Zhukovska A. The Speaker’s Tactile Behaviour in English Fictional Discourse: Nominative, Communicative, and Pragmatic Aspects

Українська версія

Thesis for the degree of Candidate of Sciences (CSc)

State registration number

0418U001000

Applicant for

Specialization

  • 10.02.04 - Германські мови

03-10-2018

Specialized Academic Board

Д 26.054.04

Essay

The thesis presents the study of nominative, communicative, and pragmatic aspects of the speaker’s tactile behaviour in the English fictional discourse. The thesis regards the speaker’s tactile behaviour as one or more nonverbal physical contact actions (touches), performed by speakers with their hands or other body parts, pragmatically and functionally loaded in view of lingual and extralingual features of the communicative moment. The study analyses existing cultural, social, psychological, and communicative classifications of touches, as well as elaborates the semiotic one, which distinguishes five groups of touches: emblems, illustrators, regulators, tactile emotional expressions and tactile adaptors each having its specific functions and communicative potential within the speakers’ semiotic interaction. The thesis uses a range of the relevant methods to analyse means designating the speaker’s (the character’s) tactile behaviour in the English fictional discourse. Applying the modular method, the study employs the tacesic module as its basic structural unit, defined as a part of the contemporary English fictional discourse containing at least one nomination of touch. The typology of tacesic modules considers nominative, locative, functional and modus criteria. In the contemporary English fictional discourse the components of tacesic modules, i.e. the subject of touch, the instrument of touch, the object of touch, the tactile action and contact, active and passive tactile experience, as well as tactile interaction of the speakers are mainly verbalized by means of tacesic words (words naming touch) belonging to different parts of speech.

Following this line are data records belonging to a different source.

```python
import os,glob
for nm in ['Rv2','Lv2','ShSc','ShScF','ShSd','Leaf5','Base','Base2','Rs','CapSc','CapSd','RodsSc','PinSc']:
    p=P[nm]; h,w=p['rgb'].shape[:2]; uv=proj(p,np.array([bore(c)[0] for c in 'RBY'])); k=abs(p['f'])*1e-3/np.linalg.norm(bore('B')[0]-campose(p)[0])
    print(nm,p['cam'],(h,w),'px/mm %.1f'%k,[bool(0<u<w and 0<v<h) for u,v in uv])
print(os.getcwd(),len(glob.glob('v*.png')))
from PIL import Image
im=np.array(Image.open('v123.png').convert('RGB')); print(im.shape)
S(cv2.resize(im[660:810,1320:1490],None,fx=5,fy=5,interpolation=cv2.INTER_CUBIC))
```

The study reveals that the combination of tacesic and other nonverbal modules is influenced by both external and internal factors. The former include the directivity factor, the harmony factor and the equilibrium factor, the latter being manifested in a specific interplay of the key parameters of the speaker’s nonverbal signals, verbalized in the fictional discourse. The thesis covers the issue of pragmatic functions served by tacesic nominations. There are six of them including cognitive, deictic, adaptive, regulatory, emotive and illocutionary functions. The study reveals that the speakers of different communicative styles demonstrate different tactile behaviour models from the point of view of fascination.